ARM Cortex M0/M3/M4:Why PC is always Even number in Thumb State

Question

As far as I understand it, ARM Cortex-M CPUs are always in Thumb state, which means:

Thumb state indicated by program counter being odd (LSB = 1). Branching to an even address will cause an exception, since switching back to ARM state is not allowed.

However, while I am using CortexM0 and M4 CPU, the PC is always even. Each time I branch, the LR records PC+1 and each time I return, the PC gives LR-1.

For example, if lr = 0x0000_01D5,

Execute

BX lr

Then PC should be 0x0000_01D5, whereas it gives 0x0000_01D4.

Isn't this impossible?

Any comment will be appreciated.

Answer 1

From Cortex-M4 Technical Reference Manual:

2.3.1 Program counter

Register R15 is the Program Counter (PC).

Bit [0] is always 0, so instructions are always aligned to word or halfword boundaries.

Reading from PC shouldn't return an odd address. However when you write to PC, LSB of value is loaded into the EPSR T-bit. From Cortex-M3 Devices Generic User Guide - 2.1.3. Core registers

Thumb state

The Cortex-M3 processor only supports execution of instructions in Thumb state. The following can clear the T bit to 0:

instructions BLX, BX and POP{PC}

restoration from the stacked xPSR value on an exception return

bit[0] of the vector value on an exception entry or reset.

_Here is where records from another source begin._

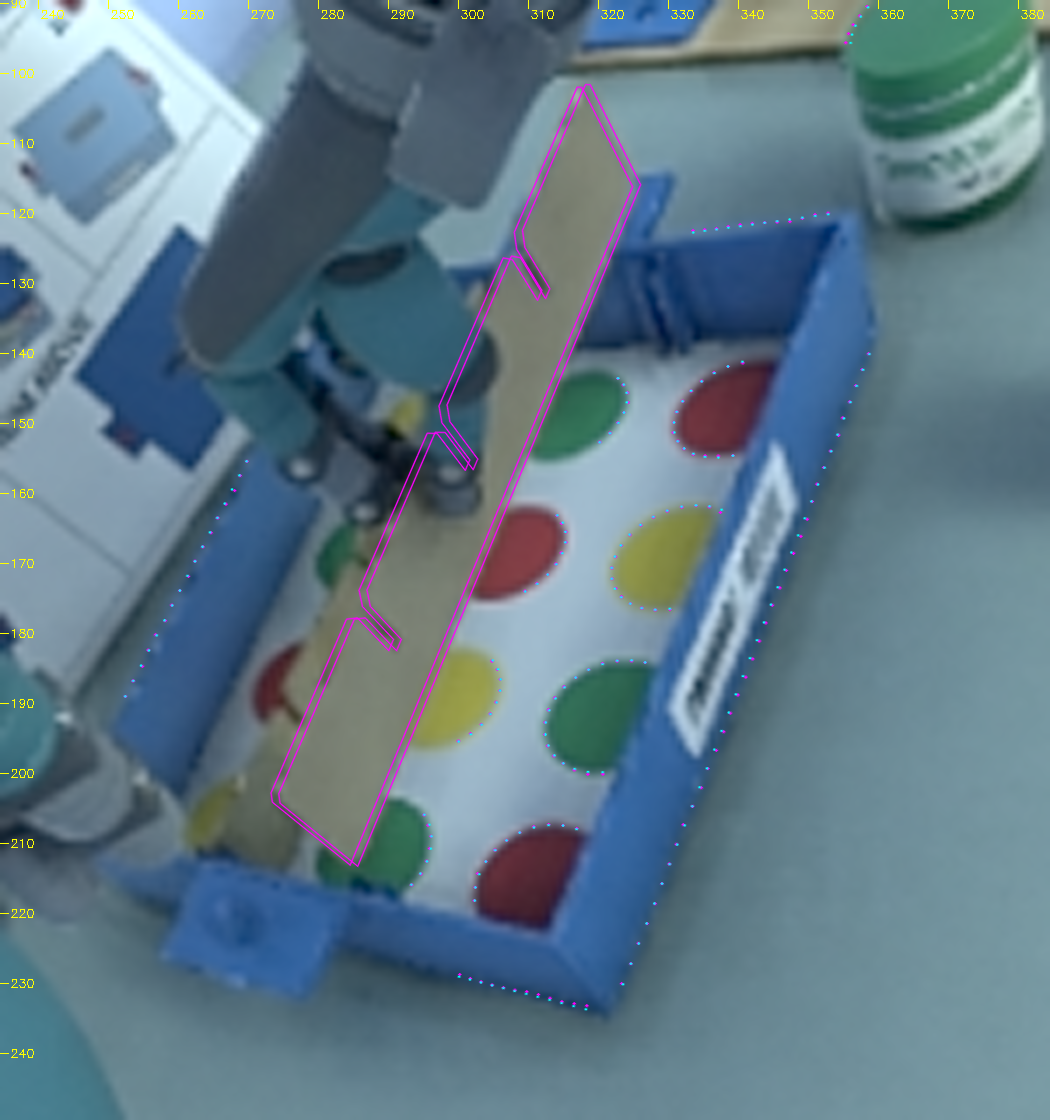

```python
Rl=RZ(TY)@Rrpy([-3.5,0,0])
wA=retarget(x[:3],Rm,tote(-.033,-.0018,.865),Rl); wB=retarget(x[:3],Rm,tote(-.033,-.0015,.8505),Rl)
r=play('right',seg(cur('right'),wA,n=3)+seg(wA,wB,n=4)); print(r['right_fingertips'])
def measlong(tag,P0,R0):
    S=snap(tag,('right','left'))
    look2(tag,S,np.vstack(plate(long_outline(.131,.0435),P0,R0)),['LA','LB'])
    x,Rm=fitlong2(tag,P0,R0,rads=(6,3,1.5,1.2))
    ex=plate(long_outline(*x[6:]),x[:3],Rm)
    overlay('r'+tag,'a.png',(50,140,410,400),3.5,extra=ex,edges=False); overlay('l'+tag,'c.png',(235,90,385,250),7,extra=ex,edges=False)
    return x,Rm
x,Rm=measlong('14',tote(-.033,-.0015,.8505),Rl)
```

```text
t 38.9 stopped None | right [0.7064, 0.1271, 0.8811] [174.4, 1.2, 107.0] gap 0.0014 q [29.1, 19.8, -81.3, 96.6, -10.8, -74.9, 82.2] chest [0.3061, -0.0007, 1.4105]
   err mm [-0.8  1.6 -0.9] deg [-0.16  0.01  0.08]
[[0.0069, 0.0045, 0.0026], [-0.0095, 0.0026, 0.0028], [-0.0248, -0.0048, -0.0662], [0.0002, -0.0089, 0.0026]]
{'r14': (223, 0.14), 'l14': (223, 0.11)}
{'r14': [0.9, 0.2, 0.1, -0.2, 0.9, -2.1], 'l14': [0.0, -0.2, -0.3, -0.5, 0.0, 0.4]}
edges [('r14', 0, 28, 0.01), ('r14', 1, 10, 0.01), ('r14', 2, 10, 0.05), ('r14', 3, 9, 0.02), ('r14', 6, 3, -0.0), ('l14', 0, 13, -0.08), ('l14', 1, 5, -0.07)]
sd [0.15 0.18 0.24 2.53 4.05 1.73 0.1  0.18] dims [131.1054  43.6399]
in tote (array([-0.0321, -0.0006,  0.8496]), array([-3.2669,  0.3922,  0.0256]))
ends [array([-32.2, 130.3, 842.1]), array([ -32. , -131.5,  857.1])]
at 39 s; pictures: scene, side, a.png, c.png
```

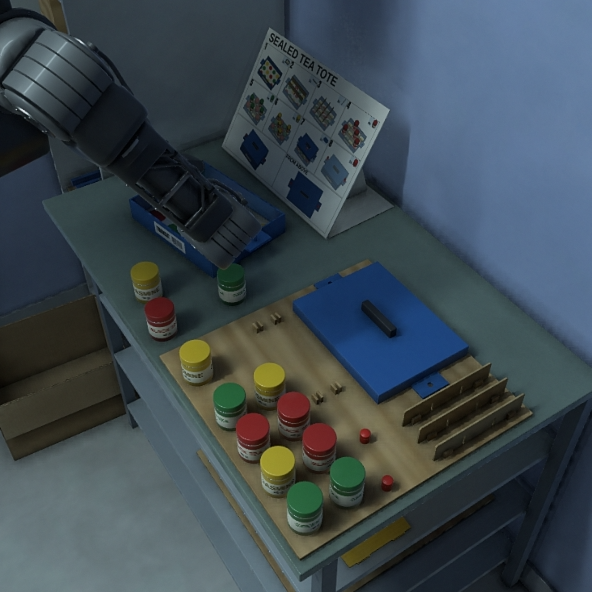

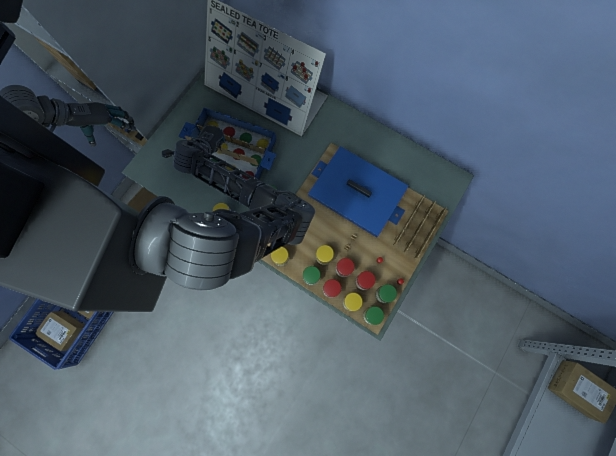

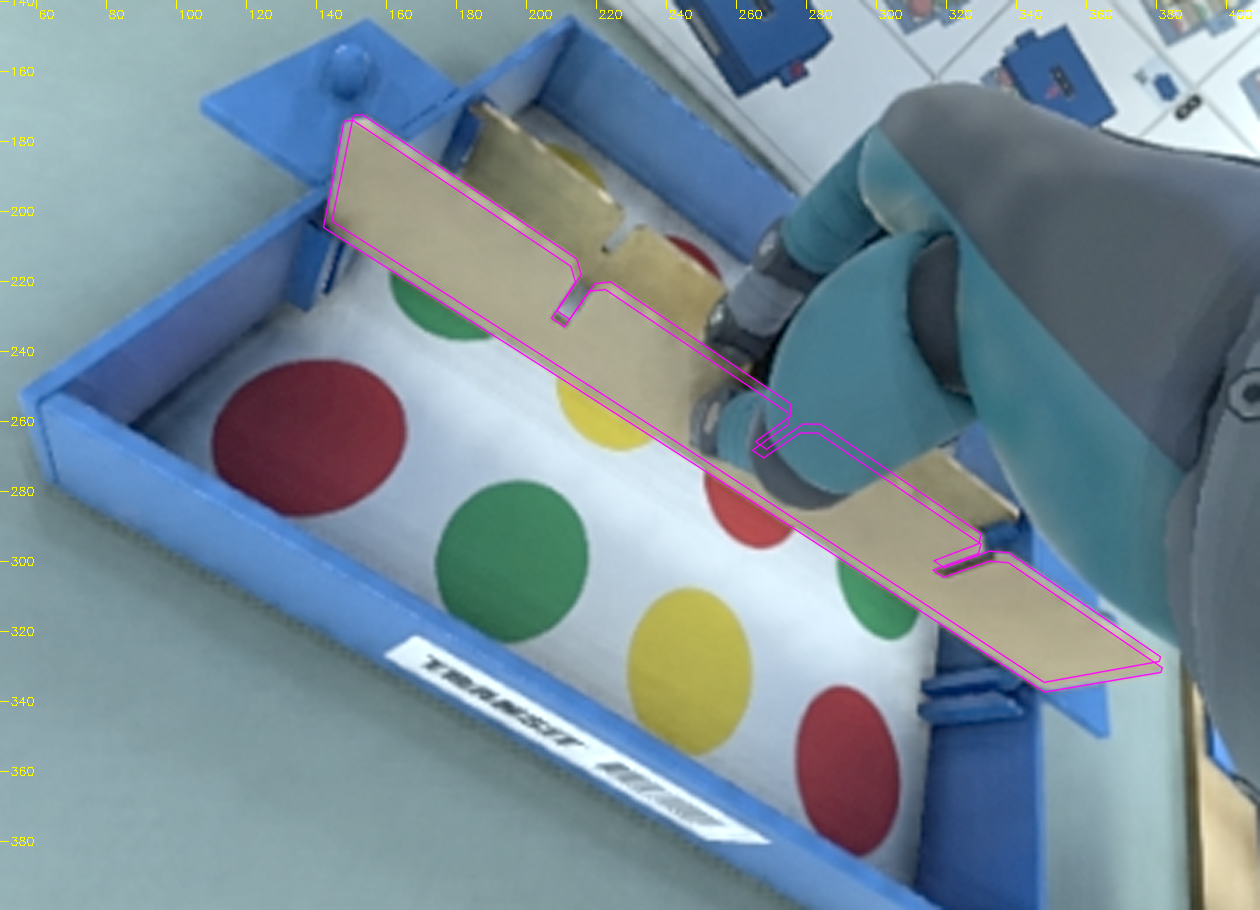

Attempting to execute instructions when the T bit is 0 results in a fault or lockup. See Lockup for more information.

In other words, you can read even values from PC but can't write such values under normal circumstances.

Answer 2

I had that confusion as well. The lsbit is set for situations where the address is going to be used by a BX. The lsbit is stripped when it goes into the pc itself. If you disassemble some simple pc relative addressing that will demonstrate what is going on.

Answer 3

While there are 4,294,967,296 [2^32] memory locations, the actual data bus is only 8 bits wide.

For 16-bit instructions, you need 2 memory accesses per instruction load: that's where arguments about "Endian" start. Whichever way you order it, 2 bytes get read in with the 1st byte at an address ending in 0.

[sigh] If the ARM data bus was 16 [or 32] bits wide, you could forget about bits in the PC - and have double [or quadruple] the instruction space.